LE VAUTOUR BLANC

 

L’été touche à sa fin. Chez les vautours percnoptères, les querelles de voisinage deviennent plus nombreuses, l’heure du grand départ a sonné.
Rapace au physique exceptionnel, le vautour percnoptère était considéré par les anciens Egyptiens comme le « purificateur sacré ». A cela une raison, il débarrasse les pâturages des animaux morts, évitant ainsi les épidémies. Inscrit sur la liste des oiseaux protégés, il niche en Provence et dans les Pyrénées.

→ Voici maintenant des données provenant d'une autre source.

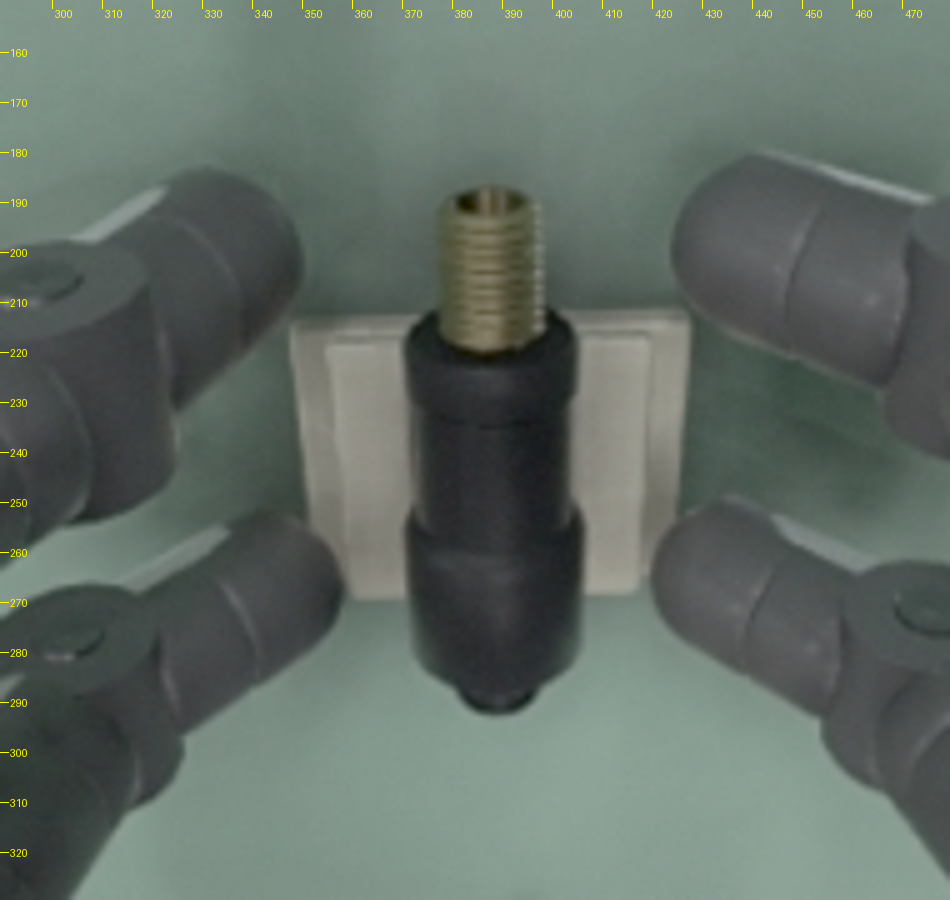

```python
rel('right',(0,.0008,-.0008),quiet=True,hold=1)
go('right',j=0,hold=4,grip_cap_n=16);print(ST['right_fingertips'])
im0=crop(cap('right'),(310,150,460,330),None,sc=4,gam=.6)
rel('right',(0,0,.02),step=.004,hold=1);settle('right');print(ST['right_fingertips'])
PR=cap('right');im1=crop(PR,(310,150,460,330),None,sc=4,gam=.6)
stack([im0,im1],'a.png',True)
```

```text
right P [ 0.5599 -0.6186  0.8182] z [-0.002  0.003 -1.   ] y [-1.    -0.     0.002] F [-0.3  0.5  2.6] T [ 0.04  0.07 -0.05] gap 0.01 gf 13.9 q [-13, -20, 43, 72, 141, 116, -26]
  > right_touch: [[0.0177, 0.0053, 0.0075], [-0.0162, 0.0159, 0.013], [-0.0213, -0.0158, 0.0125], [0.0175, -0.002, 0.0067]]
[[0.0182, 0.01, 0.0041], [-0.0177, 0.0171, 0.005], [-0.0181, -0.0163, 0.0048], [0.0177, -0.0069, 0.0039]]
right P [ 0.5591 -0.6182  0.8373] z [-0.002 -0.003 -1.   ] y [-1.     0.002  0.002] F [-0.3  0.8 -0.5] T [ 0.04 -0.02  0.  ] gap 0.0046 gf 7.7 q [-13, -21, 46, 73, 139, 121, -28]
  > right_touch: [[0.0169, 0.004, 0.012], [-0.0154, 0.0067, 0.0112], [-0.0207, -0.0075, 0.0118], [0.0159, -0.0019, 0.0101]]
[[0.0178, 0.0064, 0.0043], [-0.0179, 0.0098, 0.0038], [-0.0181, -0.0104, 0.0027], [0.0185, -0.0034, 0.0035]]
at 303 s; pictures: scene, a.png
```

Là-haut sur  la falaise, la laine de mouton qui recouvrait le nid est tassée par les pluies, quelques branches sont tombées. « Espérons que la Marie-Blanque, comme nous la surnommons à cause de son plumage blanc, reviendra au mois de mars prochain pour y remettre de l’ordre », confie un bénévole du Fonds d’Intervention pour les Rapaces, qui veille pendant l’été sur les aires où grandissent les jeunes.
Un grand planeur
Au printemps, reconnaissable à son allure en vol, la tête rentrée, le vautour percnoptère va dessiner dans le ciel des cercles gracieux qui permettent d’observer sa silhouette blanche aux ailes bordées de noir. D’abord seul, il sera rejoint par sa partenaire aux abords de l’aire, située à une grande hauteur, dans une cavité à l’abri d’un surplomb rocheux. Le nid, garni de laine et de poils, installé sur un monticule de branche très épais, ne craint pas les plus grosses intempéries.

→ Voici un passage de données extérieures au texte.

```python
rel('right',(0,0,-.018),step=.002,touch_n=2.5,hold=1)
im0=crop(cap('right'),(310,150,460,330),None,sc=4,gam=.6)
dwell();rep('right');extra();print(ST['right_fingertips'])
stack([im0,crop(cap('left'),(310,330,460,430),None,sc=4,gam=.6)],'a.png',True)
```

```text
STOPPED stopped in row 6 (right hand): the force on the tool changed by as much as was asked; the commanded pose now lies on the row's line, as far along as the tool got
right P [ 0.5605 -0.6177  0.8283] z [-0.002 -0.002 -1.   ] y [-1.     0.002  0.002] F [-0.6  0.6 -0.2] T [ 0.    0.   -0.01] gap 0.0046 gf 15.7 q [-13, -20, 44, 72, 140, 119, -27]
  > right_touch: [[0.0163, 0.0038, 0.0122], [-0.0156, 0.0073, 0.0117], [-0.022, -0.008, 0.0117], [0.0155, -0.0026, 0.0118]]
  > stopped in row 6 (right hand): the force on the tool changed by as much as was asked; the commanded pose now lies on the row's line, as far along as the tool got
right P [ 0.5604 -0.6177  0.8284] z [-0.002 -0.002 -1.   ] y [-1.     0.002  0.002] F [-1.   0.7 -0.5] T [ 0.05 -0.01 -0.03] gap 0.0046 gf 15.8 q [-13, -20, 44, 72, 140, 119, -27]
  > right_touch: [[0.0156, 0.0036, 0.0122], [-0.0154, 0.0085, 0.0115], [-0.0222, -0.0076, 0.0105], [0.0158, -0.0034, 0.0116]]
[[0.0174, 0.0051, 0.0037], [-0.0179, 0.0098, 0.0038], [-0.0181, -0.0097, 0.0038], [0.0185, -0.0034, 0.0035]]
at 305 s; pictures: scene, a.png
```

Avant le lever du soleil, dès que l’engoulevent a terminé sa trille et que le rouge-gorge a sonné le réveil de la forêt, l’oiseau blanc part à la recherche de sa nourriture. Son acuité visuelle est excellente : il peut voir un aliment de 6 cm à une distance d’un kilomètre. Prudent, il se pose à bonne distance de la dépouille repérée et passe parfois plus de deux heures à faire sa toilette, laissant aux autres le soin de commencer à se nourrir. Puis, par bonds successifs, il arrive sur le lieu du festin ; aussitôt les autres charognards s’écartent. Le grand corbeau courroucé revient piquer la queue de l’oiseau blanc. Au sol, le vautour est moins élégant qu’en vol ; jamais un cri, seulement quelques coups de bec ou d’aile pour écarter les voisins. Le percnoptère déchire la viande avec son bec, la tenant par ses pattes, avalant de petites bribes. Le couple vient rarement aux mêmes heures, mais lorsque cela arrive, ils ne mangent jamais l’un à côté de l’autre, chacun attend son tour.
De l’Afrique aux Pyrénées
Cette année, ils ont deux oisillons à élever. Pour les ravitailler, le mâle ou la femelle commence par se nourrir, puis déchire des lambeaux de viande qu’il aligne au bord de son bec. Quand celui-ci est garni, il lève la tête, saute sur un rocher et s’élance vers la nichée pour donner la becquée. Il n’hésite pas non plus à chercher des sauterelles et à retourner les bouses de vache afin d’y attraper les plus gros insectes.
Pendant quatre années, les jeunes vont errer au-dessus de l’Afrique et changer de plumage ; le noir devient blanc par touches successives. Quand leur plumage sera comme neige, ils reviendront planer au-dessus des Pyrénées.